Letter out of Nowhere
Today I would like to talk about a very mysterious story that happened to one quite famous person, which is connected to New Zealand. I am talking about Kataev Evgeny Petrovich (more known under his pseudonym Evgeny Petrov). He was (and many people in Russia are still reading books he wrote) very famous book writer in Russia in thirties and forties of the twentieth century.
The strange hobby
It happened between 1939 and 1941. Evgeny Petrov had a very rare hobby: all of his life he collected envelops from his own letters. Let me explain. He wrote a letter to a distant foreign country, while he made-up the whole address except of the country name. Since the address was fake, the letter reached the destination country, but then, after a month or so came back to sender with different post office stamps on it, the main stamp being “wrong address”. Such stamped envelopes Petrov collected.
The Letter to nowhere
This time Petrov decided to disturb the postal offices of New Zealand. It was April of 1939. He made-up a town named “Hideberdville” and a street “Rathbeach”, house number seven and made the letter to Merrill Eugene Wellesley. In the letter he wrote:
Dear Merrill! Please accept my sincere condolences for death of uncle Pete. Be strong buddy. Forgive me for not writing for a while. I hope that Ingrid is fine. Kiss daughter for me, she must have grown much. Yours Evgeny.
Then he sealed the letter, on the backside of it wrote his own real address and send this letter.
The unexpected answer
About two months passed since Petrov sent the letter, but it didn’t come back so he decided that it was lost and forgot about it… But came August and something came back from New Zealand. But it wasn’t the letter Petrov sent! It was an answer! At first he thought that someone played with him in his own way, but when Petrov read the address of the sender he almost got a heart attack – it was “Hideberdville, Rathbeach st. 7 from Merrill Eugene Wellesley” And there was a real blue stamp of New Zealand’s post on the envelope. The text in that letter was as follows:
“Dear Evgeny! Thank you for your condolences. It took as half a year to overcome the ironic death of uncle Pete. I hope you can forgive me for delaying this answer. Ingrid and me often recall those two days that you were with us. Glorya is grown very much and this autumn will go to the second grade. She still keeps that teddy bear you brought her from Russia. Sincerely your friend.”
Petrov have never been to New Zealand, and he was even more amazed to see in the photograph that was in the envelope a stranger hugging him! On the back of this photograph a date was written – 9th October 1938. Petrov recalled that at the same date he was in hospital unconscious with severe pneumonia. At that time doctors fought for his life for a few days and already told his relatives that his chances to survive are very small.

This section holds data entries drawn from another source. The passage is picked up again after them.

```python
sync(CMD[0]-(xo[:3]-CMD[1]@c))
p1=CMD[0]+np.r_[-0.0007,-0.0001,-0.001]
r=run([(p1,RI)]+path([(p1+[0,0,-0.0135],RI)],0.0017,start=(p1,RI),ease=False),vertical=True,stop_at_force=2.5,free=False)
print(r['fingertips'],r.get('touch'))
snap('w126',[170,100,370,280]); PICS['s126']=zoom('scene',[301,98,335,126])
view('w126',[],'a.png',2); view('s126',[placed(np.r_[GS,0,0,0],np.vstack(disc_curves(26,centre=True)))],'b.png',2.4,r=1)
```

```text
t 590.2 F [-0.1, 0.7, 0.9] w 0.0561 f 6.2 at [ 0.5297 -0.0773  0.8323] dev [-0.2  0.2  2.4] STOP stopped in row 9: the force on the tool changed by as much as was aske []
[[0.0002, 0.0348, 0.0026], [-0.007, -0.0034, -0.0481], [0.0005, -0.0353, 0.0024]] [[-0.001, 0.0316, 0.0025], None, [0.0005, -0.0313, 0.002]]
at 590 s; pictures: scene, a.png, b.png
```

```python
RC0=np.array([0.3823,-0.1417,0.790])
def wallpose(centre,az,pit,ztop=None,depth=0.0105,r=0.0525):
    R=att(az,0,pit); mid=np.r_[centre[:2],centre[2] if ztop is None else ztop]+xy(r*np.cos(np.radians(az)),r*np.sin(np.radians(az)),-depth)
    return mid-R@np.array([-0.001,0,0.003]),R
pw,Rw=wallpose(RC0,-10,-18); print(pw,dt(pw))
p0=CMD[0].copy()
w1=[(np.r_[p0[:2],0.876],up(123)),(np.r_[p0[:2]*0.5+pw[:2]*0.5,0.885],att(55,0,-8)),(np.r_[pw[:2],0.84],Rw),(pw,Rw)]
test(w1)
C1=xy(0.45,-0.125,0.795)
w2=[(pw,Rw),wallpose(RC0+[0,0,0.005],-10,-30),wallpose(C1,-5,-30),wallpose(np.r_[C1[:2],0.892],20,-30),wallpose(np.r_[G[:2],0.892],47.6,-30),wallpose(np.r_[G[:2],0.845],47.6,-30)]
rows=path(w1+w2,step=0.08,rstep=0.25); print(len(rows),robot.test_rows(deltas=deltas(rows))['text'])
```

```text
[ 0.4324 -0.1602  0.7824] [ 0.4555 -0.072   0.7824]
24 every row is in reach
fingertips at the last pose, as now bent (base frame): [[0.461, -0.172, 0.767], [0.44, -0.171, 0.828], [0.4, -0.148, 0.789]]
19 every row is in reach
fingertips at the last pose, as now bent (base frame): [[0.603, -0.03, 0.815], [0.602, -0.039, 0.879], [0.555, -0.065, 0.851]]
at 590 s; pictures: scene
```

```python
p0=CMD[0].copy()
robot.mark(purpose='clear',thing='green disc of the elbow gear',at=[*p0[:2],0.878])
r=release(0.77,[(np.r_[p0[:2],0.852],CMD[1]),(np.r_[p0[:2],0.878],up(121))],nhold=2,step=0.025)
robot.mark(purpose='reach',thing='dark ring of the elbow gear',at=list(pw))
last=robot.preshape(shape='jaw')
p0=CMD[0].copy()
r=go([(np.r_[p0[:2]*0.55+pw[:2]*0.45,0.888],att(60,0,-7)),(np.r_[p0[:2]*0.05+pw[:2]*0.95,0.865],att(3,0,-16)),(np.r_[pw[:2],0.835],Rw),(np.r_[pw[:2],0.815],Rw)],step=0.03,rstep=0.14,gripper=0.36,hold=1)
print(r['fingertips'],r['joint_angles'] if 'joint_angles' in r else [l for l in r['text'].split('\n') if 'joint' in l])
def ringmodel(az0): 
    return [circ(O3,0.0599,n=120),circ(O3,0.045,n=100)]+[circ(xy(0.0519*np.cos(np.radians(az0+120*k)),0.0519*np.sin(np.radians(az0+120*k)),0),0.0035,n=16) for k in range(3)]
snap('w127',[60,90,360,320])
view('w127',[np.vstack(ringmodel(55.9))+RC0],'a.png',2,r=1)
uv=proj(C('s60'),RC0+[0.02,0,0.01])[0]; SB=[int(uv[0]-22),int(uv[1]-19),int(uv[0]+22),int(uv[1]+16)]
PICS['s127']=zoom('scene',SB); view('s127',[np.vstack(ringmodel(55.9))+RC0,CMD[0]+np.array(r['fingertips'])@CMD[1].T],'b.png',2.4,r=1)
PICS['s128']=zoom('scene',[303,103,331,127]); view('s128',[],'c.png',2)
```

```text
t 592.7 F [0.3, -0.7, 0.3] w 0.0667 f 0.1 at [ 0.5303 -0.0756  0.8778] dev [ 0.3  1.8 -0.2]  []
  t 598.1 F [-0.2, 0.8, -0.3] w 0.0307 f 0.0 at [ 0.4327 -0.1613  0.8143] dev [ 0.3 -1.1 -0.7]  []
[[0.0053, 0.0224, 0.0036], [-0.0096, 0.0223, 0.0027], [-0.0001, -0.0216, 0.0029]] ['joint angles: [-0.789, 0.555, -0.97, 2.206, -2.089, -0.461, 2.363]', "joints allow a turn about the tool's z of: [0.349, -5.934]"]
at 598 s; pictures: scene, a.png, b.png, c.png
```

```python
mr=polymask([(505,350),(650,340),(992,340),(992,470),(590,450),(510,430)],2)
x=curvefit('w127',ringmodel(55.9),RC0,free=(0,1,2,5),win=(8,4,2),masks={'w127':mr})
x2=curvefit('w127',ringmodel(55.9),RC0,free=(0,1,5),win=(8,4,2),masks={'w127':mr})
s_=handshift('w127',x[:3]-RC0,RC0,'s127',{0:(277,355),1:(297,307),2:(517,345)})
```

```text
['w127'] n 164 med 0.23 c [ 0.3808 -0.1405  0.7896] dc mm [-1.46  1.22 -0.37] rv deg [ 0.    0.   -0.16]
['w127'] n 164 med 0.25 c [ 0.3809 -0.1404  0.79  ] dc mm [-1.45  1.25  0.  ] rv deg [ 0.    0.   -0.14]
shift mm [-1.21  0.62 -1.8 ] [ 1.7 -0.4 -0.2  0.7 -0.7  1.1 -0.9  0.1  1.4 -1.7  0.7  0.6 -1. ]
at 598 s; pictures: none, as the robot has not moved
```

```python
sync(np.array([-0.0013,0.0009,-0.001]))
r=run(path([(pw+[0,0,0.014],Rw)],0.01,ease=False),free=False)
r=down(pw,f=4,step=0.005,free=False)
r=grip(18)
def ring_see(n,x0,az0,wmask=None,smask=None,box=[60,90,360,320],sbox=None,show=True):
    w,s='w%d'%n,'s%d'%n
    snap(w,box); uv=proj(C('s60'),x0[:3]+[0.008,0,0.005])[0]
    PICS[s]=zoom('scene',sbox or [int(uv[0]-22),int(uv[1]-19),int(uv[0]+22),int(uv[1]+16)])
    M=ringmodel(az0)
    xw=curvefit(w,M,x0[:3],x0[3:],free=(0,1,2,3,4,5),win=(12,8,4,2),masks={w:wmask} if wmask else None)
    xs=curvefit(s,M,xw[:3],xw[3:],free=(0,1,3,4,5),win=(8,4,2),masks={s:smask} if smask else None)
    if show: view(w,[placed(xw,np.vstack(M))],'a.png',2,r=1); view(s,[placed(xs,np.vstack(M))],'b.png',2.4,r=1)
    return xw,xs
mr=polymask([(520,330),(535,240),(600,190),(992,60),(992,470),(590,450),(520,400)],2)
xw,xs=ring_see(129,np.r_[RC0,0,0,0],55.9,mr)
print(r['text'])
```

The second letter which came too late
In order to understand and sort this out, Petrov wrote a second letter to the same address in New Zealand, but he didn’t live enough to receive an answer. On first of September a second world war began and from the first days of the war he became a military correspondent for two main Russian newspapers “Pravda” (the truth) and “Informburo” (bureau of information). His colleagues said that he changed since that letter. He became enclosed, thoughtful and even stopped joking at all. In 1942 the plane on which he flew to the front of the war got lost. Most likely it was shot down. At the same day Petrov’s wife received the news about the airplane, a letter from Merrill Wellesley came to his address in Moscow. It was translated to Petrov’s wife, in it Merrill was fond of the courage of Russian people and expressed concern for Evgeny’s life. He wrote:
“When you were with us, I got scared when you went to swim in the lake. The water was very cold. But you said that your destiny is to die in a plane crash and not by drowning. Please be careful and fly as little as you can… “
What a mystical story! To tell you the truth I found hard to believe it when I heard it myself. I even tried to find Hideberdville in New Zealand and didn’t find it… This story maybe isn’t real but Evgeny Petrov is a very real and famous person (in Russia), and it is a fact that he died in a plane crash.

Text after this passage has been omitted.